Mulligan T, Iranmanesh A, Veldhuis J D
Geriatrics and Extended Care Service Line, McGuire Veterans Affairs Medical Center, Richmond, Virginia 23249, USA.
J Clin Endocrinol Metab. 2001 Nov;86(11):5547-53. doi: 10.1210/jcem.86.11.8004.

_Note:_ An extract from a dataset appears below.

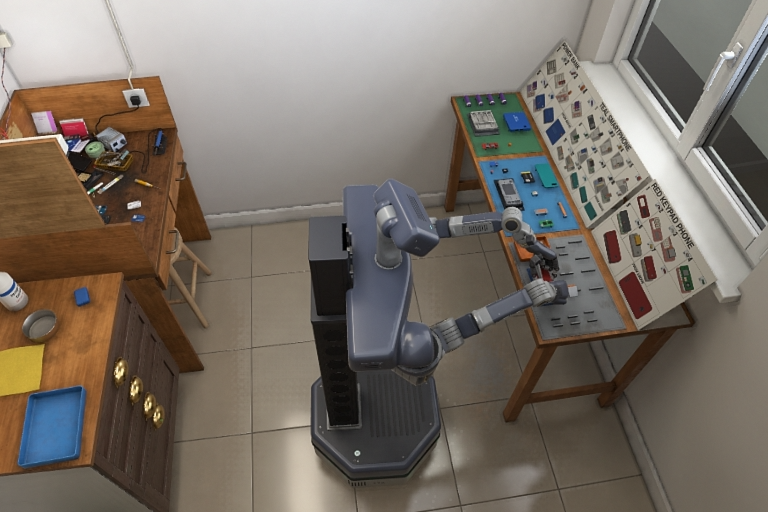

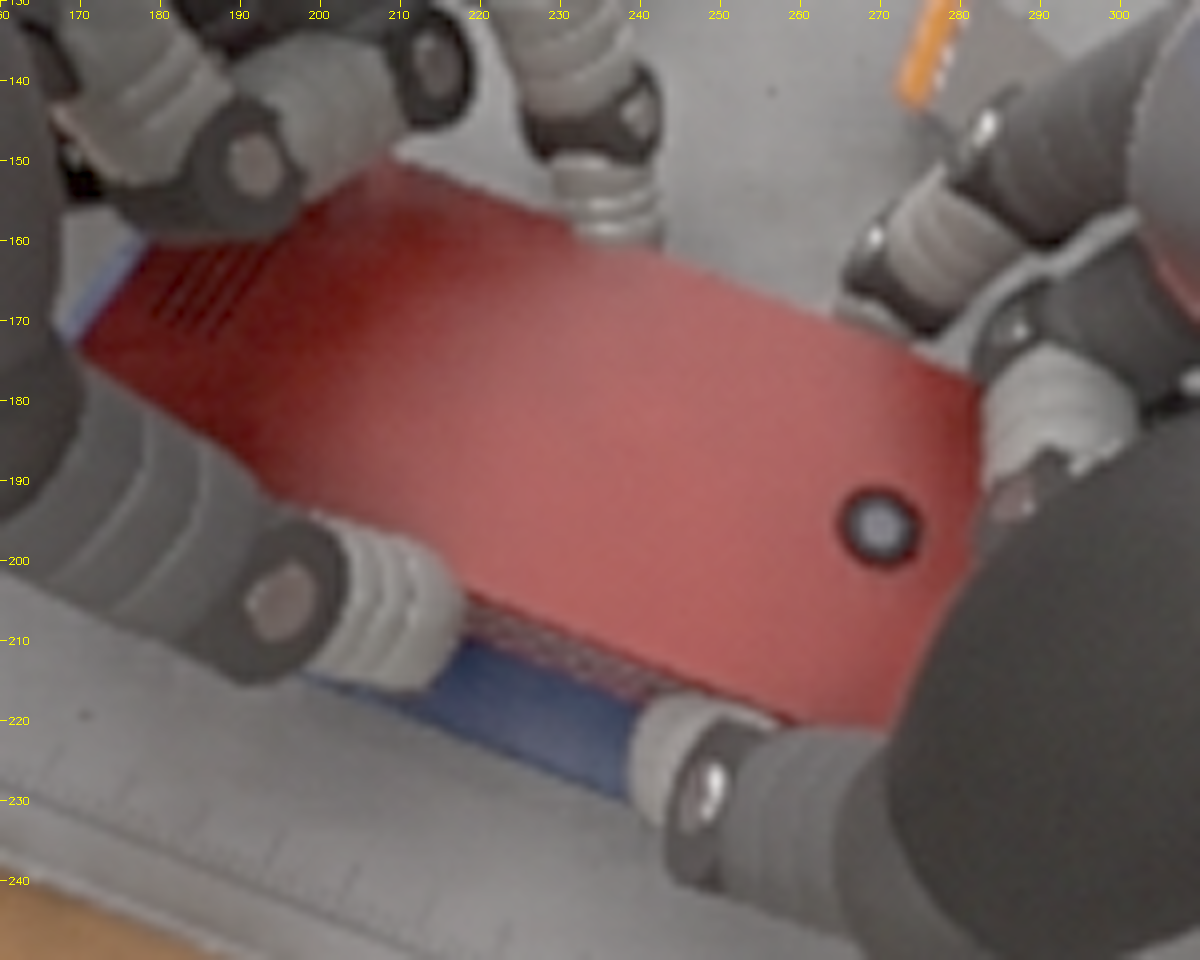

The present investigation tests the clinical hypothesis that Leydig-cell responsiveness to pulsatile and midphysiological LH drive is impaired in older men. To this end, we implemented a novel clinical investigative paradigm consisting of preadministration of an LH-down-regulating dose (3.75 mg) of leuprolide acetate followed, 3-4 wk later, by controlled challenge of the testis, with pulsatile iv infusions of saline vs. recombinant human (rh) LH. Based on a preliminary dose-finding experiment, we evaluated LH action in 8 young (ages, 18-25 yr) and 7 older (ages, 60-85 yr) volunteers by infusing eight consecutive 6-min squarewave pulses of saline or 50 IU rhLH iv every 2 h. Analyses were carried out 48 or 72 h apart in a prospective, randomly assigned, double-blind, within-subject cross-over design. Serum concentrations of T (RIA) and LH (immunoradiometric assay) were measured in blood sampled every 10 min concurrently. Leuprolide injection suppressed pre-LH-infusion (0800 h baseline) serum T concentrations (pooled mean +/- SEM) markedly in both age groups (P < 10(-3)); namely, to 40 +/- 20 ng/dl (young) and 12 +/- 3.1 ng/dl (older; P < 0.05 vs. young) (to convert to nM, multiply by 0.0347). Successive iv pulses of rhLH stimulated T output, over time, to an asymptotic maximum of 166 +/- 42 ng/dl in young men (P = 0.0008 vs. saline) and 57 +/- 9.8 ng/dl in older subjects (P = NS vs. saline, and P < 0.05 vs. young). Further regression analyses identified significant reductions of both the initial rate and maximum of the time-dependent incremental rise in LH-driven serum T concentrations in older men. In contrast, infused serum LH concentrations, distribution volumes, and calculated LH half-lives were comparable in the two age cohorts. We conclude that older men manifest both a delayed initial and reduced maximal serum T concentration rise compared with young men exposed to identical controlled midphysiological pulsatile LH drive.
老年男性睾丸间质细胞对脉冲式及接近生理水平的促黄体生成素(LH)驱动的反应性受损。为此,我们实施了一种新的临床研究模式,即先给予醋酸亮丙瑞林3.75mg的LH下调剂量,3至4周后,通过对睾丸进行对照激发,静脉内脉冲输注生理盐水与重组人(rh)LH。基于一项初步的剂量探索实验,我们通过每2小时静脉内输注8个连续的6分钟方波脉冲生理盐水或50IU rhLH,评估了8名年轻志愿者(年龄18 - 25岁)和7名老年志愿者(年龄60 - 85岁)的LH作用。分析在48或72小时间隔进行,采用前瞻性、随机分配、双盲、受试者内交叉设计。每10分钟同时采集血样,测定血清睾酮(T,放射免疫分析法)和LH(免疫放射分析法)浓度。亮丙瑞林注射显著抑制了两个年龄组LH输注前(0800h基线)的血清T浓度(合并均值±标准误)(P < 10⁻³);即,年轻组降至40±±20ng/dl,老年组降至12±3.1ng/dl (老年组与年轻组相比P < 0.05)(如需换算为nM,乘以0.0347)。随着时间推移,连续静脉内注射rhLH刺激了T的分泌,年轻男性最终达到渐近最大值166±42ng/dl(与生理盐水相比P = 0.0008),老年受试者为57±9.8ng/dl(与生理盐水相比P =无显著性差异,与年轻组相比P < 0.05)。进一步的回归分析发现,老年男性LH驱动的血清T浓度随时间增加的初始速率和最大值均显著降低。相比之下,两个年龄组输注的血清LH浓度、分布容积和计算得出的LH半衰期相当。我们得出结论,与接受相同的接近生理水平的脉冲式LH驱动的年轻男性相比,老年男性血清T浓度升高的初始反应延迟且最大值降低。